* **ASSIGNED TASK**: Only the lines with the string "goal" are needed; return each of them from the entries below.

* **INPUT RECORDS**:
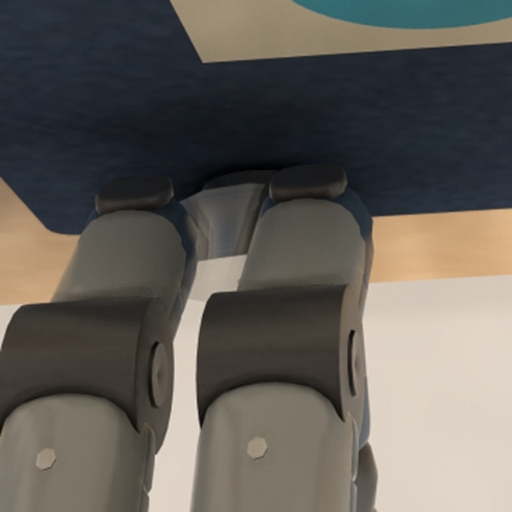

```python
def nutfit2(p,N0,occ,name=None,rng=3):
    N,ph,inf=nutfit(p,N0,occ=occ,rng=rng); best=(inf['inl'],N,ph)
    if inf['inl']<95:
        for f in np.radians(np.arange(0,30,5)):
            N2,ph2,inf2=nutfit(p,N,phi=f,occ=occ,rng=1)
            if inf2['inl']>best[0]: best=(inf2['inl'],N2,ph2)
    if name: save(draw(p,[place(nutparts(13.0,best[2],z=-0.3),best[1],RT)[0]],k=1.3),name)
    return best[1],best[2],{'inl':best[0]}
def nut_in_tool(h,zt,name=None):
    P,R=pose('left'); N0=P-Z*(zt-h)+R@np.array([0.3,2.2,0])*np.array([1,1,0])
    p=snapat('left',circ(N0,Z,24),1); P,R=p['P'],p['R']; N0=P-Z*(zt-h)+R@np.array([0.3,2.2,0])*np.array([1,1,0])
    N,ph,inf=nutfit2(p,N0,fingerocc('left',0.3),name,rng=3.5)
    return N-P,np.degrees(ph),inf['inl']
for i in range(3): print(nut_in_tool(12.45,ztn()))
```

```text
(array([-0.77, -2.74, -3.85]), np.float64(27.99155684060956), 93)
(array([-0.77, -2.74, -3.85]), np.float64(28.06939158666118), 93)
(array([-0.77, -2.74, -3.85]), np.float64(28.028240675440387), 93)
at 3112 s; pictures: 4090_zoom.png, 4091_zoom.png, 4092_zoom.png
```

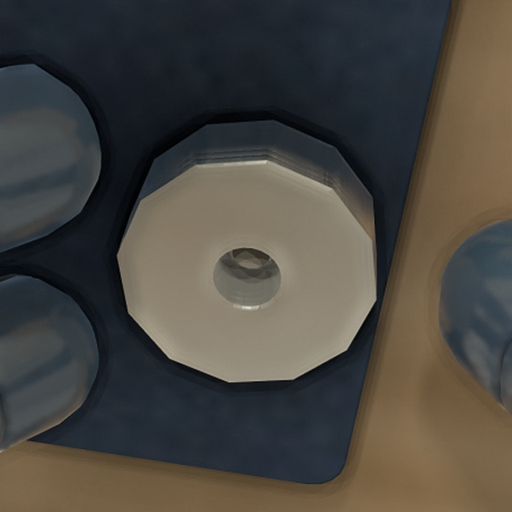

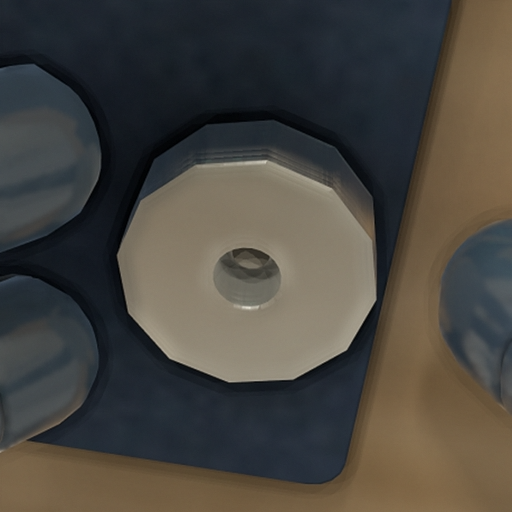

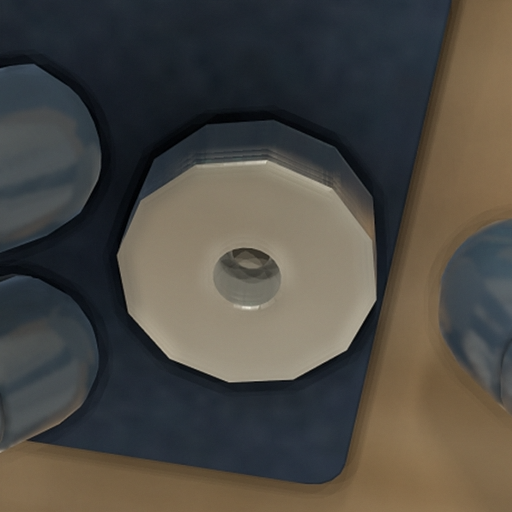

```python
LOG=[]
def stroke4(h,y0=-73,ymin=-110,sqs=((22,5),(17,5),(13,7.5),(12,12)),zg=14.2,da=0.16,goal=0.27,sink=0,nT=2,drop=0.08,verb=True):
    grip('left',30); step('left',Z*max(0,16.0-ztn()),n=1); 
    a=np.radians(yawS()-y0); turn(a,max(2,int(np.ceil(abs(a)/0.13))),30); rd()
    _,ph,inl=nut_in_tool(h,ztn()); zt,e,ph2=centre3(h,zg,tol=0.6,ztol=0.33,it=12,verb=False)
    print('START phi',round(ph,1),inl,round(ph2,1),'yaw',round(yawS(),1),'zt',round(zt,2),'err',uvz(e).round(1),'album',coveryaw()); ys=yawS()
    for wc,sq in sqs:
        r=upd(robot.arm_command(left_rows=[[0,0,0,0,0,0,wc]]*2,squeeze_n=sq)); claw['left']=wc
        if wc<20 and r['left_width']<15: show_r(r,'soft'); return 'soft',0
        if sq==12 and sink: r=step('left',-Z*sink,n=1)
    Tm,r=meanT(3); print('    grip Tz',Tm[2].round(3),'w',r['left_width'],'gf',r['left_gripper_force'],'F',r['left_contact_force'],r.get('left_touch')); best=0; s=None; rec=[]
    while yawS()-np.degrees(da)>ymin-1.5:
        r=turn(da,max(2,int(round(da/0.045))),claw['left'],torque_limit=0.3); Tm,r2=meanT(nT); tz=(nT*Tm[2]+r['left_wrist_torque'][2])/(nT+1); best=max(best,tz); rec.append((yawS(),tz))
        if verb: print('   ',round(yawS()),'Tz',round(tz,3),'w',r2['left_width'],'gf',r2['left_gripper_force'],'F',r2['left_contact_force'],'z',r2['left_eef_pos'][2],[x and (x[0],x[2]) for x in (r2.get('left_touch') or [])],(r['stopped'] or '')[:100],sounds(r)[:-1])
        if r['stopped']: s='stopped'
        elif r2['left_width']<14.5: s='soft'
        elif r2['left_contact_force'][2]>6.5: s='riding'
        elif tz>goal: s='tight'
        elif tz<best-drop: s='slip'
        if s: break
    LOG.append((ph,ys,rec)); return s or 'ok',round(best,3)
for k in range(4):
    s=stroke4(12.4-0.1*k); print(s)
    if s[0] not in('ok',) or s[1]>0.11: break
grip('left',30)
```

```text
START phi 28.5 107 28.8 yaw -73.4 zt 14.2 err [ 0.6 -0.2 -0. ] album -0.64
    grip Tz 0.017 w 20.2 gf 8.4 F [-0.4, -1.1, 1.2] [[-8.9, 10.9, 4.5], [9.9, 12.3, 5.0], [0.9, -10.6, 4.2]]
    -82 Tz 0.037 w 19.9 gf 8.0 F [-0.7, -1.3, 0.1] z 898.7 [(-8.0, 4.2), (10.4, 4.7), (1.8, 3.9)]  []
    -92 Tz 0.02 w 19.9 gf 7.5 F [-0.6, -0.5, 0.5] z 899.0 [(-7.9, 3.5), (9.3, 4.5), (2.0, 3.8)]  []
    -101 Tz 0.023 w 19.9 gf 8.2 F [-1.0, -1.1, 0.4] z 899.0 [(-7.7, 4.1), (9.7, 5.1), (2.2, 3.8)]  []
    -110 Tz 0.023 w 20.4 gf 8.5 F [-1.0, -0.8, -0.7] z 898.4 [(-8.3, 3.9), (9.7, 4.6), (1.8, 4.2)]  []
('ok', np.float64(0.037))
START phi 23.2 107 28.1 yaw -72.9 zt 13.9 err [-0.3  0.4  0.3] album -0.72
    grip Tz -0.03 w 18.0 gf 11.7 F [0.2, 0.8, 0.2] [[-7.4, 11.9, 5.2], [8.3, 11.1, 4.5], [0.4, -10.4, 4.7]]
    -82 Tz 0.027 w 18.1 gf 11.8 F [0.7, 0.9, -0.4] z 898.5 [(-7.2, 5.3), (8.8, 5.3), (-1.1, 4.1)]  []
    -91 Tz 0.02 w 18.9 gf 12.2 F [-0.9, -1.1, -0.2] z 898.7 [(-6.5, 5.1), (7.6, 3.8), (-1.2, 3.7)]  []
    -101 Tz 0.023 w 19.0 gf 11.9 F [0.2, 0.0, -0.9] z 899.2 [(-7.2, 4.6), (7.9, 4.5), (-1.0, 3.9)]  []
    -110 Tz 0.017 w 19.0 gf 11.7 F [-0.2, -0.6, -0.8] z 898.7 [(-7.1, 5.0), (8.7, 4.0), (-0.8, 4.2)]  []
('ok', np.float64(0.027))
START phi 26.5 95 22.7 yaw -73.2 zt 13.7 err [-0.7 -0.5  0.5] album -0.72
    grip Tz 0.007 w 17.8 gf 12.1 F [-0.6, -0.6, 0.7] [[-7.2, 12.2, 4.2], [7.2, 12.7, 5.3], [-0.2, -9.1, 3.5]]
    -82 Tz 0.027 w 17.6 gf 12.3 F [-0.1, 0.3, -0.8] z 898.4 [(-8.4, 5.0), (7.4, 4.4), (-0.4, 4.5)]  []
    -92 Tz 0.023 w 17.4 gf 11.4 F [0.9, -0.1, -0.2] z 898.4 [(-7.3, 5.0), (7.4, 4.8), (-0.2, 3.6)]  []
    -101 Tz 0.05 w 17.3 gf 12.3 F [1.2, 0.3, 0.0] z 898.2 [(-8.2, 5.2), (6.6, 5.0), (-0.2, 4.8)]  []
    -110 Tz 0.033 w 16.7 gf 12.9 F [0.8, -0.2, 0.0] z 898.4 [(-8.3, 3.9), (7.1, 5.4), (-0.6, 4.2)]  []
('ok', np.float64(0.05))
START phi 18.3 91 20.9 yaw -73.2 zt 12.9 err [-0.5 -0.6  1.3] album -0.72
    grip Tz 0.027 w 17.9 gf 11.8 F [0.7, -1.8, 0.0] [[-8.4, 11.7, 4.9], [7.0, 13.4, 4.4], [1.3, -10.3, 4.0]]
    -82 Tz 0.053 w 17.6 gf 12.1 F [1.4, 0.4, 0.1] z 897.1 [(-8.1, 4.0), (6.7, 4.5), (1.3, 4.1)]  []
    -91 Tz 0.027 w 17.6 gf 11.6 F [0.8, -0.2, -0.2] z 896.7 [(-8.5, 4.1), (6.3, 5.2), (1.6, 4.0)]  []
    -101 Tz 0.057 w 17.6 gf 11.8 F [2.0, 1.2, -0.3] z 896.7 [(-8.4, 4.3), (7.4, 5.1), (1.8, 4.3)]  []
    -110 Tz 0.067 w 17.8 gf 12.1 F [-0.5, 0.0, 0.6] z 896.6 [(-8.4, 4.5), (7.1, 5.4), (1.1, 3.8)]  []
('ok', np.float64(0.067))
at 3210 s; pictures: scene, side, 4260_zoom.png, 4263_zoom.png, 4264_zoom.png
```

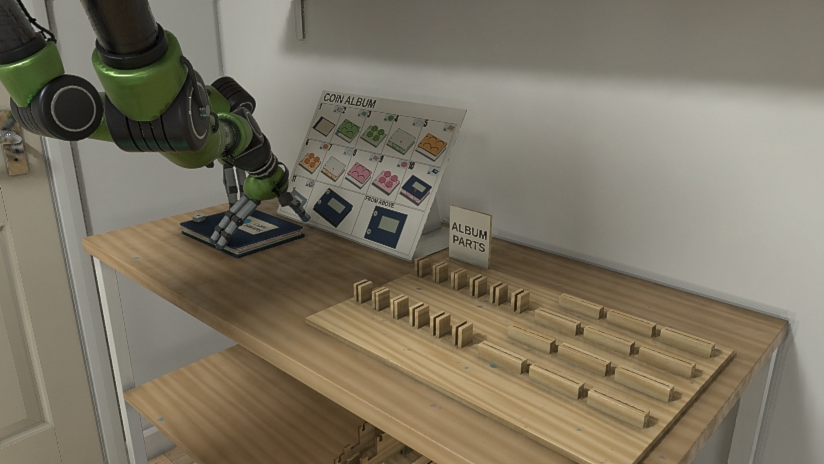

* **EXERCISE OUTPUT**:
def stroke4(h,y0=-73,ymin=-110,sqs=((22,5),(17,5),(13,7.5),(12,12)),zg=14.2,da=0.16,goal=0.27,sink=0,nT=2,drop=0.08,verb=True):
        elif tz>goal: s='tight'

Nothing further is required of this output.